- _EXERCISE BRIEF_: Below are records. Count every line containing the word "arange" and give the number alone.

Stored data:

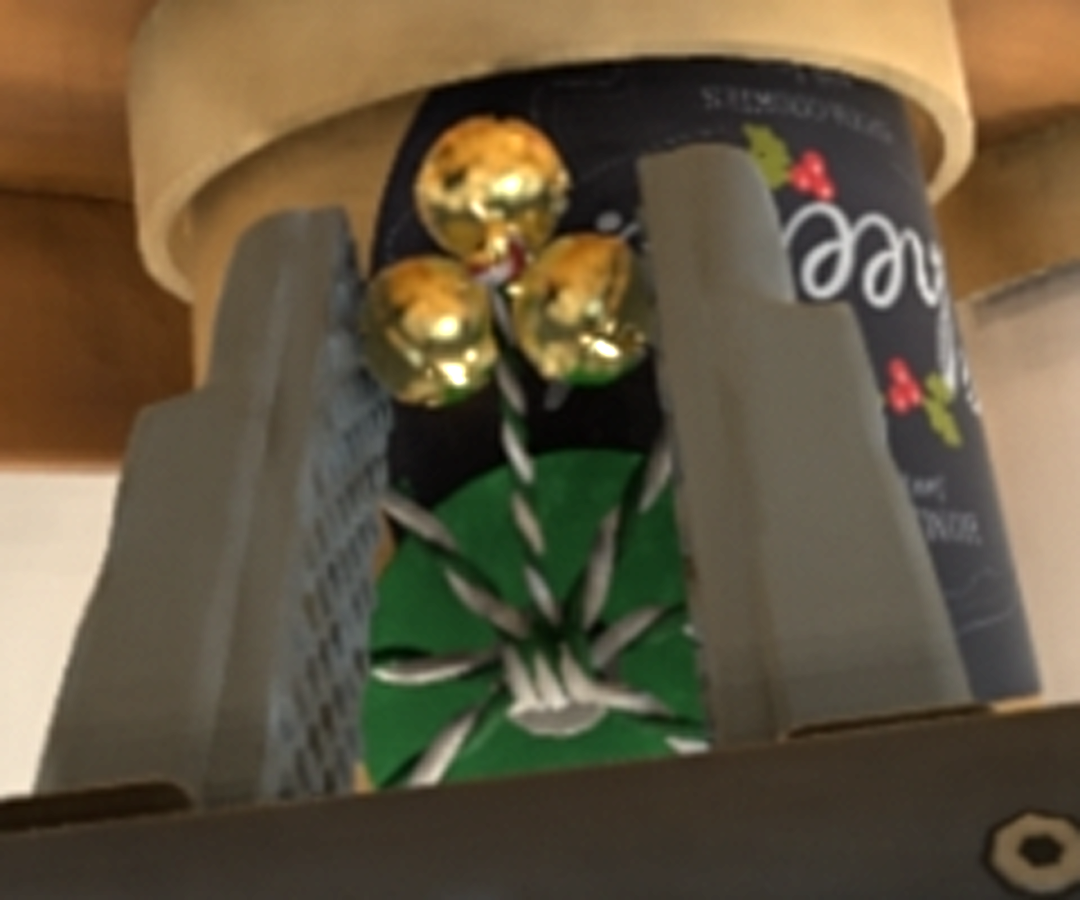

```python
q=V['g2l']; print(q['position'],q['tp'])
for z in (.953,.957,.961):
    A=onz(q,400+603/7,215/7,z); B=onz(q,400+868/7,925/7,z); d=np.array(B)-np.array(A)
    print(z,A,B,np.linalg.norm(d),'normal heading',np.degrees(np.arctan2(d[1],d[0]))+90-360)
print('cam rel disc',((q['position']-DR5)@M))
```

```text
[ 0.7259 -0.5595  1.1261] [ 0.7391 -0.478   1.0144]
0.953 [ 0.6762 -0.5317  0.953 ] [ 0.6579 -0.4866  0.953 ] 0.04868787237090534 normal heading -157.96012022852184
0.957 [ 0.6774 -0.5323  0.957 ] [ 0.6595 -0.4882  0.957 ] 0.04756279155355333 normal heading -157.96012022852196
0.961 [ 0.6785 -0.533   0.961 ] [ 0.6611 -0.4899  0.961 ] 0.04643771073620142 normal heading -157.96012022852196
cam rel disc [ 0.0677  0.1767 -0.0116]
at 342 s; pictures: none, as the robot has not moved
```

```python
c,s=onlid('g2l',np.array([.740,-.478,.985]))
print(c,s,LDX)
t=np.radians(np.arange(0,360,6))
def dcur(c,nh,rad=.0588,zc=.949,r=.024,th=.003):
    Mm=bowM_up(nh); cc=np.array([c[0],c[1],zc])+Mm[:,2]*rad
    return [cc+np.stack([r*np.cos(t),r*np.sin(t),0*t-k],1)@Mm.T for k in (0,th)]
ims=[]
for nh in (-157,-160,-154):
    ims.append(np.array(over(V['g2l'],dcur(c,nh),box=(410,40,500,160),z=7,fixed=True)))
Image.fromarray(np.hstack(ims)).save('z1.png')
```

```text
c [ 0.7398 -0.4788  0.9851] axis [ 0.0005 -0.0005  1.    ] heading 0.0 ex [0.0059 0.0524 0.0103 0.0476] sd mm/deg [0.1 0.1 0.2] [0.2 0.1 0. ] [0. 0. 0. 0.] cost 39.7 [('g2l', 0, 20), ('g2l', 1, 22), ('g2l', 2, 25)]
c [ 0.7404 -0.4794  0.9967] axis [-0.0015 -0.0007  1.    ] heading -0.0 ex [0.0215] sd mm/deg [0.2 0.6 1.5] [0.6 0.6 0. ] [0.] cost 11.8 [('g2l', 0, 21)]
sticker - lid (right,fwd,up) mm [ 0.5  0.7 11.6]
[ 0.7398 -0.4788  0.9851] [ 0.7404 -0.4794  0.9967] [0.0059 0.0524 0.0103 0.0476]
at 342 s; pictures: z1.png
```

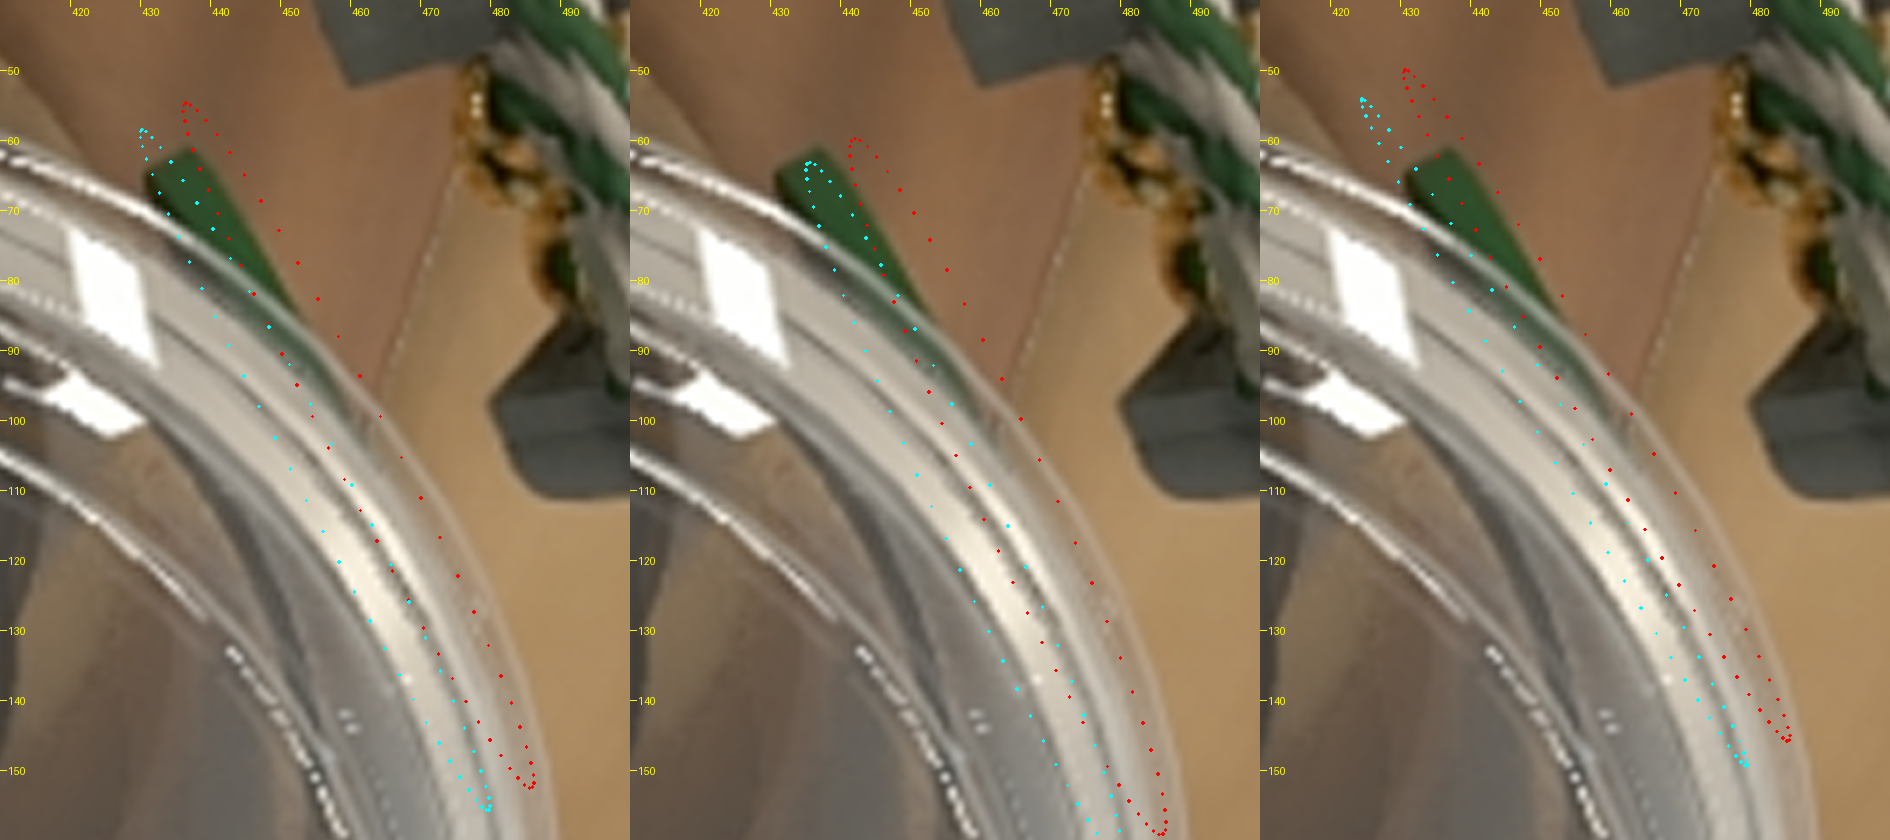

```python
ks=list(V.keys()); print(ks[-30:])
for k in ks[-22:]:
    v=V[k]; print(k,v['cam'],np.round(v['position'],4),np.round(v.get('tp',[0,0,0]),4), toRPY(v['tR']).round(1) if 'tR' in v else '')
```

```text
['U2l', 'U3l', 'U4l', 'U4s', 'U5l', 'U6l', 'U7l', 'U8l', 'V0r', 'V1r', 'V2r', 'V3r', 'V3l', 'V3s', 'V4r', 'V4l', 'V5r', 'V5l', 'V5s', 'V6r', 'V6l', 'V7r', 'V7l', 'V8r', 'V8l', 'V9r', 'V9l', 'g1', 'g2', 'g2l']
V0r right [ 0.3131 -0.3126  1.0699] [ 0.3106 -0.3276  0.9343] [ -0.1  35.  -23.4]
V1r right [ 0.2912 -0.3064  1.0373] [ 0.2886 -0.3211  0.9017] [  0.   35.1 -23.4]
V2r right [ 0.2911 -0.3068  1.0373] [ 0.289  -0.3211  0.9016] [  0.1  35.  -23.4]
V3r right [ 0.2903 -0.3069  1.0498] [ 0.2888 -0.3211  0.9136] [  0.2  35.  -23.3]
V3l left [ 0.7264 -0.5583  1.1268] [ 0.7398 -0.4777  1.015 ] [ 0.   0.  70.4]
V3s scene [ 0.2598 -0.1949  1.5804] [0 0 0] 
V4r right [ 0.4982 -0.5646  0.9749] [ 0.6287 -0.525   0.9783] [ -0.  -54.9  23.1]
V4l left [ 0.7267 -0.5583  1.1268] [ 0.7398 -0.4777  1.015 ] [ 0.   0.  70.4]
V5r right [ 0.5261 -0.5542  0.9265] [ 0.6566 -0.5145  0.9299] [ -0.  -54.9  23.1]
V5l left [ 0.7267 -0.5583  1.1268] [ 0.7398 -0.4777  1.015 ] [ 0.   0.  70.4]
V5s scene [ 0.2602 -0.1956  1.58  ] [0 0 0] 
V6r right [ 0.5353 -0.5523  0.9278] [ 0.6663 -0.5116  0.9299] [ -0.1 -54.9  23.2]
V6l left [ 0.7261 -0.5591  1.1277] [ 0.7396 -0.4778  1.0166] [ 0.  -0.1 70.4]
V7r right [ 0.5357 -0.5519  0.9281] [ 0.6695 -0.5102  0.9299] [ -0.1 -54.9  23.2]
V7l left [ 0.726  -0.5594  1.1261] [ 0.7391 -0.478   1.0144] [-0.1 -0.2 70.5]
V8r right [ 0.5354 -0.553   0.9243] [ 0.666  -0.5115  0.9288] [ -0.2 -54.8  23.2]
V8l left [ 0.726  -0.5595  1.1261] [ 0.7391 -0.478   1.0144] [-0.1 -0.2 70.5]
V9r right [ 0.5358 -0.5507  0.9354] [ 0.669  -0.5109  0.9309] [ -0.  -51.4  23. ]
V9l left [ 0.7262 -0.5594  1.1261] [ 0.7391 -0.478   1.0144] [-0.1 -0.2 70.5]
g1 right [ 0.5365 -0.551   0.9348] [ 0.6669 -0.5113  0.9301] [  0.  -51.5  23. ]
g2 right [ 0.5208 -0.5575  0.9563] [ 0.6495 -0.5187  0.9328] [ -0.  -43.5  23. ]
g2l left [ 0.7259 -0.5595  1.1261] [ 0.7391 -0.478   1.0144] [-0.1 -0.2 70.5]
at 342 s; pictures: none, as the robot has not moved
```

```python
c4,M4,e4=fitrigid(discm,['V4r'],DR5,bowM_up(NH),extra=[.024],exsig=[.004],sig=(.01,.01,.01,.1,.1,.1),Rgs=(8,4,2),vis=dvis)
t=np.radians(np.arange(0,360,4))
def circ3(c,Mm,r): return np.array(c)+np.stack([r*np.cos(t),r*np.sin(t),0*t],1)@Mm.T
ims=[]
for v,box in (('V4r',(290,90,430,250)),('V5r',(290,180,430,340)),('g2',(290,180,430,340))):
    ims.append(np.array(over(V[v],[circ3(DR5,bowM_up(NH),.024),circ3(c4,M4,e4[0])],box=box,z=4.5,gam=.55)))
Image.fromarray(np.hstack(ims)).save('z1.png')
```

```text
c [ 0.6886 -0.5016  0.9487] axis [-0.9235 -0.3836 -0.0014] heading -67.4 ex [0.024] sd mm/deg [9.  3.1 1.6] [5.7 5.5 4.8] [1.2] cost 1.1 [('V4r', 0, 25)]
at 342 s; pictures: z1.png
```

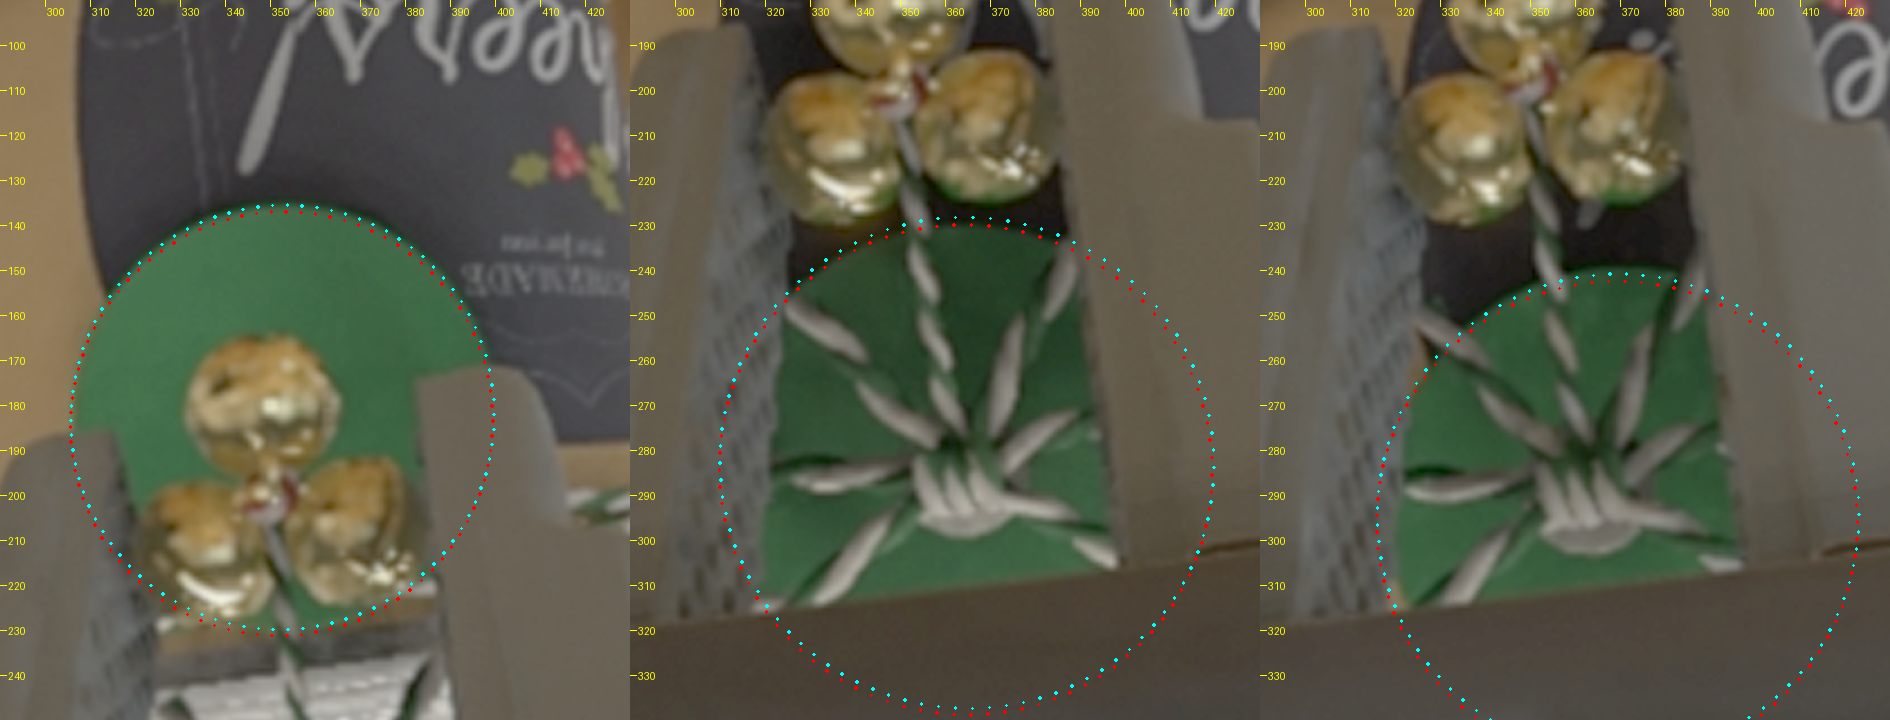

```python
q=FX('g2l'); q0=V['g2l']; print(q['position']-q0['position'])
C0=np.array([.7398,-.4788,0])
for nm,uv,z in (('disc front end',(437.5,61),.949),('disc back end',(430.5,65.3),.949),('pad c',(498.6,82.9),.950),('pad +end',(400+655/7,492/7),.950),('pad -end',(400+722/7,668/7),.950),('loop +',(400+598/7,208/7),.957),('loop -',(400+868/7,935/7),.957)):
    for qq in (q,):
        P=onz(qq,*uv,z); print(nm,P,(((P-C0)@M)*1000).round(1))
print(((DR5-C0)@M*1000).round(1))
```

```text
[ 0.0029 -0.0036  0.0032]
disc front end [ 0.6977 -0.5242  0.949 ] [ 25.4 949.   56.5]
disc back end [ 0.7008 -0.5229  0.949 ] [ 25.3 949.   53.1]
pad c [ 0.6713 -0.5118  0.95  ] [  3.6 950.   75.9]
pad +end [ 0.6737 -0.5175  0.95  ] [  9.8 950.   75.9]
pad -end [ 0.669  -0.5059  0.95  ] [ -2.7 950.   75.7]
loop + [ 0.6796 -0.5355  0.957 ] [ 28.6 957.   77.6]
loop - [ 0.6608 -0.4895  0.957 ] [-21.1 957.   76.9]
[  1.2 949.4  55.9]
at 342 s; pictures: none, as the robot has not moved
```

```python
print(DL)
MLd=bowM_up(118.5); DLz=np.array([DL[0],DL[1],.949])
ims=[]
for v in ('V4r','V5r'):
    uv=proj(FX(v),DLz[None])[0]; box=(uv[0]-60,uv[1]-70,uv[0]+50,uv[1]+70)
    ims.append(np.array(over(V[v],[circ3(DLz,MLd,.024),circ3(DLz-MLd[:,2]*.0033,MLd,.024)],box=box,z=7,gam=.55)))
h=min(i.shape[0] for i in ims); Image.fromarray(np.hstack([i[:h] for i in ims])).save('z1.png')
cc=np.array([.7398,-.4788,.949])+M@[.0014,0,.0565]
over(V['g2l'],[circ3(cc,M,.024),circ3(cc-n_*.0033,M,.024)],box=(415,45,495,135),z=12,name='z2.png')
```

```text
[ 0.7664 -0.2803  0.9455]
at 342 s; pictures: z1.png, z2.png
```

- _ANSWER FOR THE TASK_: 2